L’ex-ministre, qui a occupé plusieurs postes sous les précédents mandats de Paul Biya, dont ceux des Transports et de la Communication, a affirmé à cette occasion à l'AFP qu’il y aurait eu "deux morts" parmi les manifestants regroupés autour de son domicile à Garoua et qu’"une dizaine de snipers" serait postée sur les toits autour de sa résidence.

Le gouvernement camerounais a reconnu le 28 octobre des morts lors de manifestations, sans toutefois dater les violences, ni fournir de bilan précis. Dans une déclaration officielle publiée le 26 octobre, le gouverneur de la région du Littoral a lui fait état de quatre morts à la suite de l’attaque d’une brigade de gendarmerie et d’un commissariat de police à Douala (lien archivé ici).

L'Union africaine a appelé au dialogue, se disant "vivement préoccupée par les violences, la répression et les arrestations signalées de manifestants et d'acteurs politiques suite aux résultats des élections". 
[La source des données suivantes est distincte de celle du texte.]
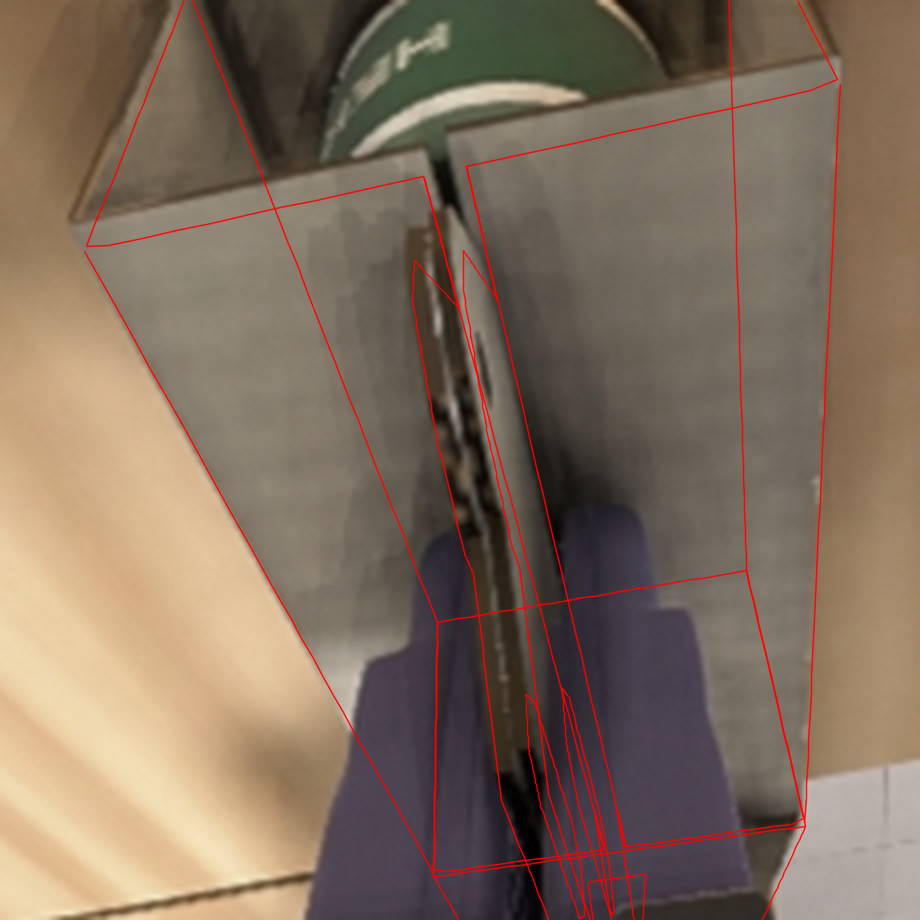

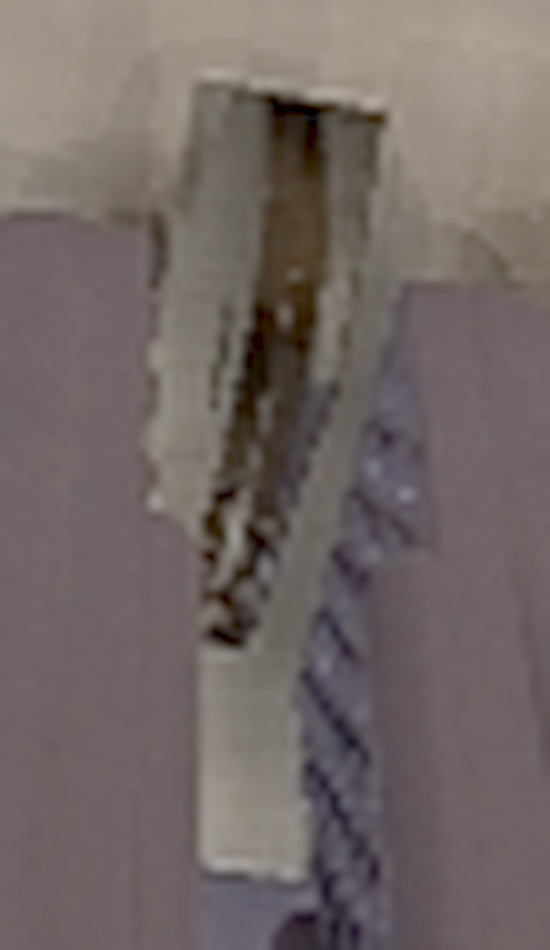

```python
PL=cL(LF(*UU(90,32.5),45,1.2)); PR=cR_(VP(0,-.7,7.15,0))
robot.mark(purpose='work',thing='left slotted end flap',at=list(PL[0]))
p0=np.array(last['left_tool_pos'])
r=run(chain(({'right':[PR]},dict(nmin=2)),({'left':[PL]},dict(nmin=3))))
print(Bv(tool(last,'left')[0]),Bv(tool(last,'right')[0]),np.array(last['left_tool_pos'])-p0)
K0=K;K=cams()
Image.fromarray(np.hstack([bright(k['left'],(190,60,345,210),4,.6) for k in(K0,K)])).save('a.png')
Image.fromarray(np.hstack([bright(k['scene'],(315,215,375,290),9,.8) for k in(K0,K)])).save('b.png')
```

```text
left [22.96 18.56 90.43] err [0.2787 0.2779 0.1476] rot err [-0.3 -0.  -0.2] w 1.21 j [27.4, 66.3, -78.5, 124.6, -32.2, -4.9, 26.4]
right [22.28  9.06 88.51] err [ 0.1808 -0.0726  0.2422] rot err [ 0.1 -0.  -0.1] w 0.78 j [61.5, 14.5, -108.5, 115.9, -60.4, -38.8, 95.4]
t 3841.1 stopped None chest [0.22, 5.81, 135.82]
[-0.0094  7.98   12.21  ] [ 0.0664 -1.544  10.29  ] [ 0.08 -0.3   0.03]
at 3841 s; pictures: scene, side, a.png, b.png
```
La situation reste scrutée par la communauté internationale. L’Union européenne a notamment déploré le "recours excessif à la violence" des forces de sécurité camerounaises, quand l’'ONU a appelé "à l'ouverture d'enquêtes et à la fin des violences".

Au matin du mercredi 29 octobre, les boutiques et marchés rouvraient progressivement, accueillant une petite affluence dans les villes de Douala et Yaoundé, où la présence des forces de sécurité restait importante.